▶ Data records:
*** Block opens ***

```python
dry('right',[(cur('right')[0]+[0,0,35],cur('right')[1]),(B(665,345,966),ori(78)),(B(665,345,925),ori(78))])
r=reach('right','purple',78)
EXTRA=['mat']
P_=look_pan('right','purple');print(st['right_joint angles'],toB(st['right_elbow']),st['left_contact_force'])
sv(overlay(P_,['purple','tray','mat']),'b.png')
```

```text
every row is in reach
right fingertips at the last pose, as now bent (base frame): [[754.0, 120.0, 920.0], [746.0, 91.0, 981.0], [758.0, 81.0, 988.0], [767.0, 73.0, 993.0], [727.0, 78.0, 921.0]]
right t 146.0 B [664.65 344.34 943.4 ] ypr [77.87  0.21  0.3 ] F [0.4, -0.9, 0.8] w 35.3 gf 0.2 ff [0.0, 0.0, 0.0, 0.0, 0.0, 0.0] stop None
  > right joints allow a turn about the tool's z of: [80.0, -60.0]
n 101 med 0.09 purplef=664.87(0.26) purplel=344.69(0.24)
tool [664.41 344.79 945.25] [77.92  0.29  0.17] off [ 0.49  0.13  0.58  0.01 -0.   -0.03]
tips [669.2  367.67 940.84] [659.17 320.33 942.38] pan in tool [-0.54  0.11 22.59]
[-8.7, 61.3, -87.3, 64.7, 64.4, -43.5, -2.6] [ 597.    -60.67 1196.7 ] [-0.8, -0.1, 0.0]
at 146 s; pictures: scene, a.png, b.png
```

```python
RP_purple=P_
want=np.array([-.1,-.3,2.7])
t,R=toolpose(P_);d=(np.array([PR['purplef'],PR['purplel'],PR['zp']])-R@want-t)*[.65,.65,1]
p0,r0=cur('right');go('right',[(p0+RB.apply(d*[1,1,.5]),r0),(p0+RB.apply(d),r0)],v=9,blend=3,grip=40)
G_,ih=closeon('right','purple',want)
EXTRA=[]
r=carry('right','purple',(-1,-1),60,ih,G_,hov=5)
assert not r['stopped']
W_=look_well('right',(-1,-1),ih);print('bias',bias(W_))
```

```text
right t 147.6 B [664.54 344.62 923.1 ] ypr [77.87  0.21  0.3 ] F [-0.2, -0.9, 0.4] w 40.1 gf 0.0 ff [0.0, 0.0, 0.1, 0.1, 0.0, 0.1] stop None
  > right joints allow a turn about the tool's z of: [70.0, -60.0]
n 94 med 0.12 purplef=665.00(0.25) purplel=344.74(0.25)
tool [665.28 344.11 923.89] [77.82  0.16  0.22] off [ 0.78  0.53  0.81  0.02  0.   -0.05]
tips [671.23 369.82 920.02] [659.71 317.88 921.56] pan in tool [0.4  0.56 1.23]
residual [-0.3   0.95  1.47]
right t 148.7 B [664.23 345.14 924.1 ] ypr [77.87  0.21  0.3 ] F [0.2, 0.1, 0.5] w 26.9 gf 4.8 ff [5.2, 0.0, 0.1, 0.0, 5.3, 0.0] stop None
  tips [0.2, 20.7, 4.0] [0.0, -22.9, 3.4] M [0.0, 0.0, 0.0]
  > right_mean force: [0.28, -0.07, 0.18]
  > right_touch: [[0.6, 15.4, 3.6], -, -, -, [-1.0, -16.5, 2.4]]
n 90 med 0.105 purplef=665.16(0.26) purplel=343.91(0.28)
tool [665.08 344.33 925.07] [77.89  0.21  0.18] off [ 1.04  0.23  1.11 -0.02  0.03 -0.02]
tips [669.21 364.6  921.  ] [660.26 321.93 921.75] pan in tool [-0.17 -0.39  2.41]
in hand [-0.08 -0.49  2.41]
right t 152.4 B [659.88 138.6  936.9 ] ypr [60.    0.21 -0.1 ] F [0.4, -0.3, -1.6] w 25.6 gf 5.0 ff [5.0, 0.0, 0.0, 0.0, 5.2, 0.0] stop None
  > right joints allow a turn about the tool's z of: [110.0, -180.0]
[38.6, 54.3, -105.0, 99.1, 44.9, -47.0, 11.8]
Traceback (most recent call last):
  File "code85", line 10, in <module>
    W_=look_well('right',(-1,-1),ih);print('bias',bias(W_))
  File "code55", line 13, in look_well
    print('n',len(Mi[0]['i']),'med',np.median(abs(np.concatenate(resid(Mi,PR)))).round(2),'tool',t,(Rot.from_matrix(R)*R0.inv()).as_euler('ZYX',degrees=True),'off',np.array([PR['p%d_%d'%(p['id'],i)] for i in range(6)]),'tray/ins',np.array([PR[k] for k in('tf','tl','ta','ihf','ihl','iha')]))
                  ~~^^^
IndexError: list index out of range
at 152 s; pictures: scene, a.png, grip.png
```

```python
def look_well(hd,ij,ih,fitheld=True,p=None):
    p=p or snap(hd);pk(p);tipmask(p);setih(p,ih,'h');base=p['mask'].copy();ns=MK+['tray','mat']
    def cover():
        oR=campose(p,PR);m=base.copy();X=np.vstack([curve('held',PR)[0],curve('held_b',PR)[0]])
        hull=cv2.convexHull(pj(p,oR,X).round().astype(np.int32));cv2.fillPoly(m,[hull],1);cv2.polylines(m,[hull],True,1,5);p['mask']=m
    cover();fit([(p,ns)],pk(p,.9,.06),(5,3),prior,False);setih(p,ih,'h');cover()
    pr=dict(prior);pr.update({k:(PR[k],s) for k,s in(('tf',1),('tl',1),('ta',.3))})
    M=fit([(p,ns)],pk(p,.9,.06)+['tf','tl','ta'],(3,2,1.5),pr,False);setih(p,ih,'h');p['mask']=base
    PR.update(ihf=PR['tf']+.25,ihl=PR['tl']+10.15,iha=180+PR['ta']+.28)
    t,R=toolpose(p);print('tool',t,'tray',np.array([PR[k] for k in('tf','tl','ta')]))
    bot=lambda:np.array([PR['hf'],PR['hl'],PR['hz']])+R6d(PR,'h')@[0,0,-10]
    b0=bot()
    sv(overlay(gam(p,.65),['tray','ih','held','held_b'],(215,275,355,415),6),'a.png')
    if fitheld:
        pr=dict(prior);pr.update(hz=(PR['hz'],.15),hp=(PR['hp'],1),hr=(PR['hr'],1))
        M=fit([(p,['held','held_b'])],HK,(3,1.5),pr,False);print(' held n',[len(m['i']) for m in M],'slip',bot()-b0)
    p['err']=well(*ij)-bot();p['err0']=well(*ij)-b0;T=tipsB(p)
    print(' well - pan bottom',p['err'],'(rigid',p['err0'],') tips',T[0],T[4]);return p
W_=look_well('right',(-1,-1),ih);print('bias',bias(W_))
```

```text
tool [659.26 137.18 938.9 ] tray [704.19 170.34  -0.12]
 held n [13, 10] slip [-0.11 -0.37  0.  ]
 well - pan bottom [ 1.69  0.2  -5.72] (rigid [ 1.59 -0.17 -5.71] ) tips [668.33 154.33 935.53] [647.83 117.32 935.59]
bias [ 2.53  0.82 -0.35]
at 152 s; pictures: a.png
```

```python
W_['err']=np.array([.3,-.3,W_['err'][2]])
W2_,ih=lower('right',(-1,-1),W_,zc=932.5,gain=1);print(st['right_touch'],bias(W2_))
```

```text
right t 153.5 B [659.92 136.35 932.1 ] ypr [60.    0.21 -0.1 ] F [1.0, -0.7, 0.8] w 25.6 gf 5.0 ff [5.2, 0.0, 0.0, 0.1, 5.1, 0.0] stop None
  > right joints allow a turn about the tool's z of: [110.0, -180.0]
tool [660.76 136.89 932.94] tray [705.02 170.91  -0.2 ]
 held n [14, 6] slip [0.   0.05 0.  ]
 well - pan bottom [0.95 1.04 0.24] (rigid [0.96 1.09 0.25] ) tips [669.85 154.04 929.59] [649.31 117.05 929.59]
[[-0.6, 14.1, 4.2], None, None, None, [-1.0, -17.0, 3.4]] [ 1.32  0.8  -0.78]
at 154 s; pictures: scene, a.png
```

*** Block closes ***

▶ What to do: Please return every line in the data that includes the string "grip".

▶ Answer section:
p0,r0=cur('right');go('right',[(p0+RB.apply(d*[1,1,.5]),r0),(p0+RB.apply(d),r0)],v=9,blend=3,grip=40)
at 152 s; pictures: scene, a.png, grip.png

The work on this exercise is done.